Incomprensibile la scelta di proporre il particolarissimo progetto “The Merola Matrix” di Hugo Race in un contesto del genere, dato che i leggeri sussurri sonori dell’artista australiano venivano letteralmente sommersi dal tunz-tunz del palchetto a fianco (vedi sopra…). Divertente e godibile lo showcase della Warp: beat sminuzzati e improvvise impennate di drum’n’bass “deviata”, un occhio al dancefloor e l’altro alla sperimentazione digitale. Deludente il set di DJ Lord dei Public Enemy, indeciso tra tentazioni patinate (che il pubblico disapprova fischiando senza tanti complimenti) e inevitabili citazioni di hip hop old-school (A Tribe Called Quest, Cypress Hill). Da standing ovation, la lezione di turntablism nel finale. Gli Asian Dub Foundation del 2005 sono solo una copia sbiadita di quella band che una decina di anni fa fece ben parlare di sé, grazie soprattutto ai suoi infuocati live a base di hard-ragga-drum’n’bass-crossover-asian-rock. Di quella formazione non rimane che il dj/dub master e il bassista, contornati – loro malgrado – da un manipolo di cantantucoli/ballerini molto ghetto-style e poca, pochissima sostanza. Un live sciatto e debole.

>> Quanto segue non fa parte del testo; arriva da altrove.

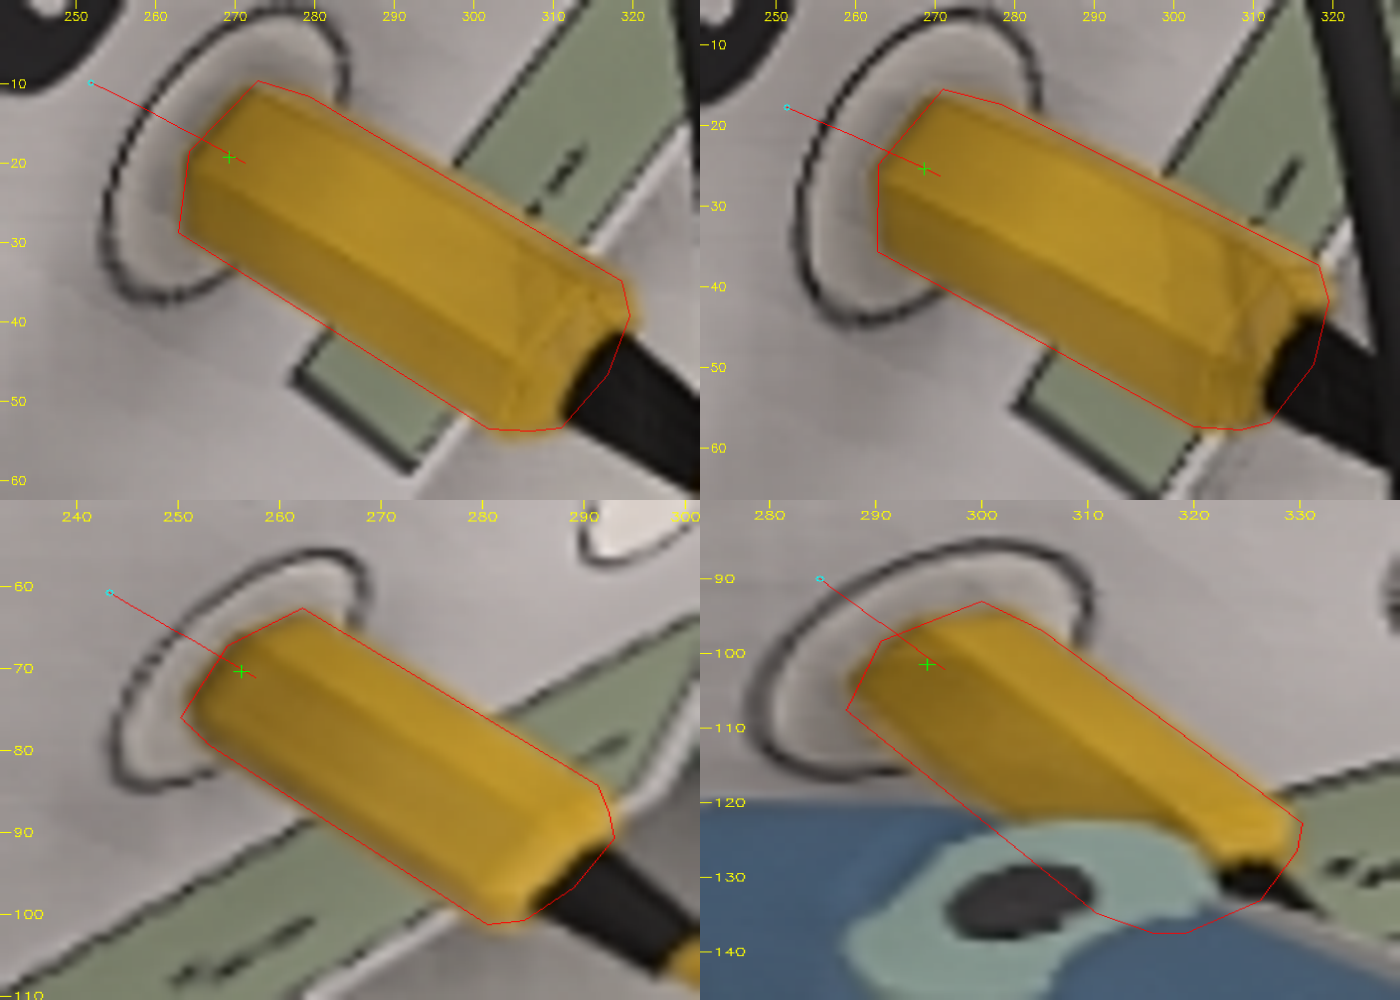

Gli Zion Train fanno quello che ci si aspetta dagli Zion Train: techno-dub-reggae dai toni roventi e i suoni profondi, sospinto da una bella sezione fiati e la splendida voce della vocalist. DJ Spooky, relegato inspiegabilmente sul palchetto piccolo, dà sfogo al suo proverbiale eclettismo, con un set ad alto tasso di “blackness”, tra sprazzi ragga e oscure pulsazioni funk. Amon Tobin, in versione dj, era tra i nomi più attesi dell’intero cartellone. Un set interessante e ambizioso, poco incline ad accontentare tutti quelli (la maggioranza, probabilmente) che avrebbero voluto semplicemente ballare. Il suo è un flusso in bilico sull’orlo del caos, infarcito di rumorismi, beat liofilizzati, elettronica d’ambiente. Solo a tratti si concede fugaci quanto furiose scorribande drum’n’bass, mentre nel finale ipnotizza ed esalta tutti con intelligenti citazioni di Velvet Underground (!) e Slayer (!!). Il live-set più entusiasmante di questa prima edizione di “Musica d’Alta Quota” è stato a mio avviso quello dell’intramontabile Alexander Robotnick. Sul palco troviamo un Maurizio Dami sorridente e in gran forma, accompagnato dal ben più giovane Robert Eno. I due ci fanno ballare fino allo sfinimento (ballare sulla sabbia sarà pure suggestivo, ma è anche massacrante!) con un electro dai suoni stratificati e i synth taglienti, con incursioni nel passato remoto della carriera di Robotnick, ricco di momenti oggi attuali più che mai. Un beat trascinante cui è impossibile resistere. Una lezione di stile. Addio Musica d’Alta Quota. Ritenta, sarai più fortunata.